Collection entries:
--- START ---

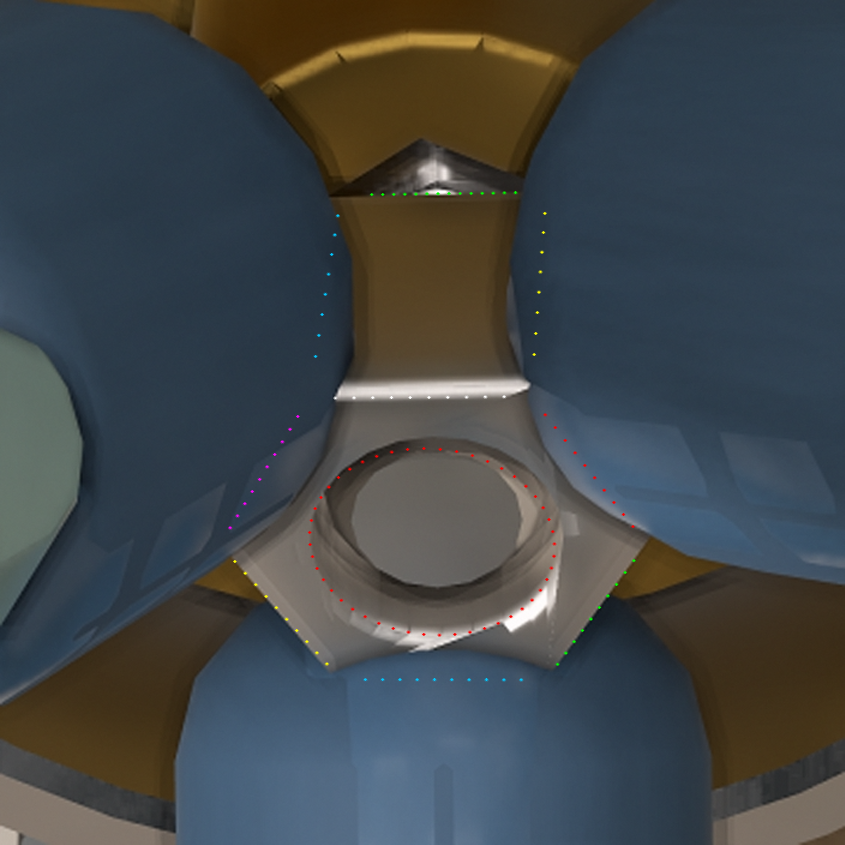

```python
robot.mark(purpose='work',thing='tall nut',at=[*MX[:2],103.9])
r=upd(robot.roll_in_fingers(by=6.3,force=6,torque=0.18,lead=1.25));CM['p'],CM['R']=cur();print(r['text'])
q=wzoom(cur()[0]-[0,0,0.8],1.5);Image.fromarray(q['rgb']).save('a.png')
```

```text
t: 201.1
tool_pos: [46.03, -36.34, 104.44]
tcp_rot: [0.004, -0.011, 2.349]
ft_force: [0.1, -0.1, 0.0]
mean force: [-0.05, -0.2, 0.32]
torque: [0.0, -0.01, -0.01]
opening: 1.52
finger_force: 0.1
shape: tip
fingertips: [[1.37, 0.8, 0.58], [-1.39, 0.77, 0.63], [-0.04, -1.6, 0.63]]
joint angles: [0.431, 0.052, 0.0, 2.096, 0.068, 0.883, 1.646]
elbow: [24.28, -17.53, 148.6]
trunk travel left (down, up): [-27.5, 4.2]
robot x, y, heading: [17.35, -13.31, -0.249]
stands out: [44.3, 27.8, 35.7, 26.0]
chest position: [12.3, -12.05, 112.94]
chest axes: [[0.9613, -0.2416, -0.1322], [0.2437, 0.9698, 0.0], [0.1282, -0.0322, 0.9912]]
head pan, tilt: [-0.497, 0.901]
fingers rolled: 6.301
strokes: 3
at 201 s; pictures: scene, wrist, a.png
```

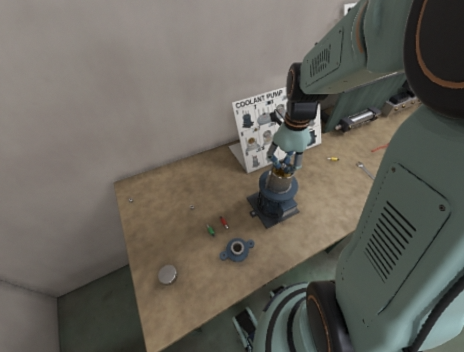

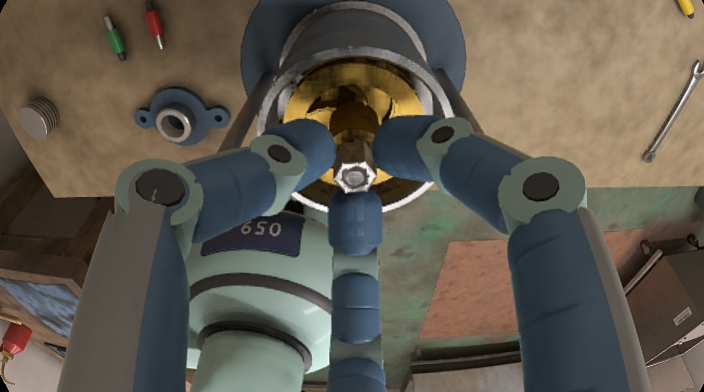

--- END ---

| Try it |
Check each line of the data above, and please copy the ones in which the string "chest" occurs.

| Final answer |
chest position: [12.3, -12.05, 112.94]
chest axes: [[0.9613, -0.2416, -0.1322], [0.2437, 0.9698, 0.0], [0.1282, -0.0322, 0.9912]]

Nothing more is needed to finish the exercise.